Os participantes do estudo foram seis profissionais de Recursos Humanos, todos do sexo feminino, com idades variando entre 25 e 48 anos. Em termos de formação, quatro possuíam ensino superior completo, uma estava cursando especialização e outra já havia concluído pós-graduação. A experiência na área de RH dos entrevistados variou de oito a 24 anos, com tempo de atuação na empresa atual entre um e três anos. Os cargos ocupados incluíam analista, especialista e coordenador, o que proporcionou uma diversidade de perspectivas sobre a vivência com líderes narcisistas no ambiente corporativo. Caracterização dos traços do líder narcisista
A primeira categoria de análise, emergente das falas dos participantes, concentrou-se nas características atribuídas aos líderes identificados como narcisistas. Os traços mais frequentemente mencionados foram grandiosidade, autoafirmação, arrogância, manipulação, favoritismo e prepotência.
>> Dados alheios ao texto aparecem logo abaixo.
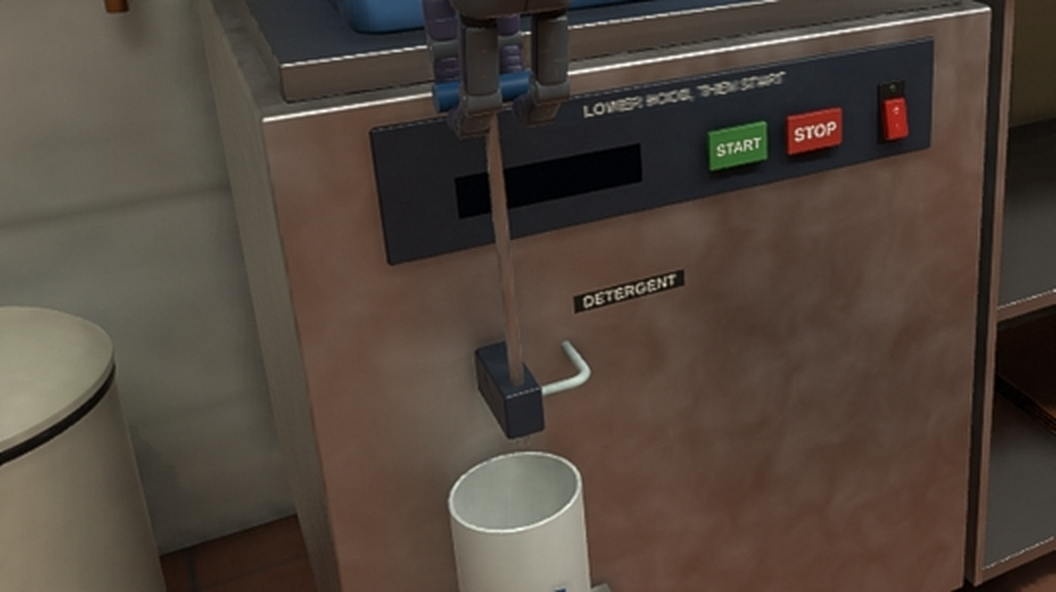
Essas características são centrais na definição do narcisismo organizacional, conforme descrito pela American Psychiatric Association (APA, 2023), que o caracteriza como uma manifestação de autorreferência grandiosa, necessidade de admiração e ausência de empatia.
A grandiosidade e a autoafirmação foram percebidas quando o líder atribuía a si mesmo todos os resultados positivos, enquanto culpava os colaboradores por eventuais erros. Um dos entrevistados (E1) ilustrou essa dinâmica ao relatar: “Tudo que deu problema, você que fez. Se deu certo, eu escondo de todo mundo e falo que fui eu.” Essa postura, que dificulta a atuação profissional e compromete o reconhecimento do trabalho alheio, está alinhada com a observação de Amorim (2021) de que líderes narcisistas buscam constantemente reafirmar sua superioridade e têm dificuldade em aceitar críticas ou dividir méritos.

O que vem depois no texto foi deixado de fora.